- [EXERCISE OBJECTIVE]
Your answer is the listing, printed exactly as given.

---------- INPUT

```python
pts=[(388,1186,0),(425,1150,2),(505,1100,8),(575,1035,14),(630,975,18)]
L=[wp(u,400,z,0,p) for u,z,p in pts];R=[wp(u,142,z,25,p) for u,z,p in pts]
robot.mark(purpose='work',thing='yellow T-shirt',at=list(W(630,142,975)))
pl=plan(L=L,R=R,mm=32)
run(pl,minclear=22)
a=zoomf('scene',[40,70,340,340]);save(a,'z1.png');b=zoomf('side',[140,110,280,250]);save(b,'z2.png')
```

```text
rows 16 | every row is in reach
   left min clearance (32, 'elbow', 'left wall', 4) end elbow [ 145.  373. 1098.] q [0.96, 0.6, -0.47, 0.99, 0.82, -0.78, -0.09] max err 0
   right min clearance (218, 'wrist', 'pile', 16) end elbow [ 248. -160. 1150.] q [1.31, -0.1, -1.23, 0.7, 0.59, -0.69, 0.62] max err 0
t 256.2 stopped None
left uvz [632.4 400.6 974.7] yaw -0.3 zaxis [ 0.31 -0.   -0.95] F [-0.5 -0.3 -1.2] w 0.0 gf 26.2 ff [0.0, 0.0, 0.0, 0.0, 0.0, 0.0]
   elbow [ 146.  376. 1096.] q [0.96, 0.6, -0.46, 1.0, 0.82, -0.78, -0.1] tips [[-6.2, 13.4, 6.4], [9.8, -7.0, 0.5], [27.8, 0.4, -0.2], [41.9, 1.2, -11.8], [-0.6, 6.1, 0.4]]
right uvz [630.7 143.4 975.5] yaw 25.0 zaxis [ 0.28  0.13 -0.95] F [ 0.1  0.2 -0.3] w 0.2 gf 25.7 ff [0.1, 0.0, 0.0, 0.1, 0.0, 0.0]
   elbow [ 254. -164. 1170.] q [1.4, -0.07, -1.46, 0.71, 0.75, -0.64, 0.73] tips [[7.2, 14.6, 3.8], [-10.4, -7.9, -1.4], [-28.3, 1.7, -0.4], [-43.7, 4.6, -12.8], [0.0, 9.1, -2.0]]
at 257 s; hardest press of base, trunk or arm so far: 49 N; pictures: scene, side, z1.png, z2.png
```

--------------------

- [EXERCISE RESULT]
```python
pts=[(388,1186,0),(425,1150,2),(505,1100,8),(575,1035,14),(630,975,18)]
L=[wp(u,400,z,0,p) for u,z,p in pts];R=[wp(u,142,z,25,p) for u,z,p in pts]
robot.mark(purpose='work',thing='yellow T-shirt',at=list(W(630,142,975)))
pl=plan(L=L,R=R,mm=32)
run(pl,minclear=22)
a=zoomf('scene',[40,70,340,340]);save(a,'z1.png');b=zoomf('side',[140,110,280,250]);save(b,'z2.png')
```

```text
rows 16 | every row is in reach
   left min clearance (32, 'elbow', 'left wall', 4) end elbow [ 145.  373. 1098.] q [0.96, 0.6, -0.47, 0.99, 0.82, -0.78, -0.09] max err 0
   right min clearance (218, 'wrist', 'pile', 16) end elbow [ 248. -160. 1150.] q [1.31, -0.1, -1.23, 0.7, 0.59, -0.69, 0.62] max err 0
t 256.2 stopped None
left uvz [632.4 400.6 974.7] yaw -0.3 zaxis [ 0.31 -0.   -0.95] F [-0.5 -0.3 -1.2] w 0.0 gf 26.2 ff [0.0, 0.0, 0.0, 0.0, 0.0, 0.0]
   elbow [ 146.  376. 1096.] q [0.96, 0.6, -0.46, 1.0, 0.82, -0.78, -0.1] tips [[-6.2, 13.4, 6.4], [9.8, -7.0, 0.5], [27.8, 0.4, -0.2], [41.9, 1.2, -11.8], [-0.6, 6.1, 0.4]]
right uvz [630.7 143.4 975.5] yaw 25.0 zaxis [ 0.28  0.13 -0.95] F [ 0.1  0.2 -0.3] w 0.2 gf 25.7 ff [0.1, 0.0, 0.0, 0.1, 0.0, 0.0]
   elbow [ 254. -164. 1170.] q [1.4, -0.07, -1.46, 0.71, 0.75, -0.64, 0.73] tips [[7.2, 14.6, 3.8], [-10.4, -7.9, -1.4], [-28.3, 1.7, -0.4], [-43.7, 4.6, -12.8], [0.0, 9.1, -2.0]]
at 257 s; hardest press of base, trunk or arm so far: 49 N; pictures: scene, side, z1.png, z2.png
```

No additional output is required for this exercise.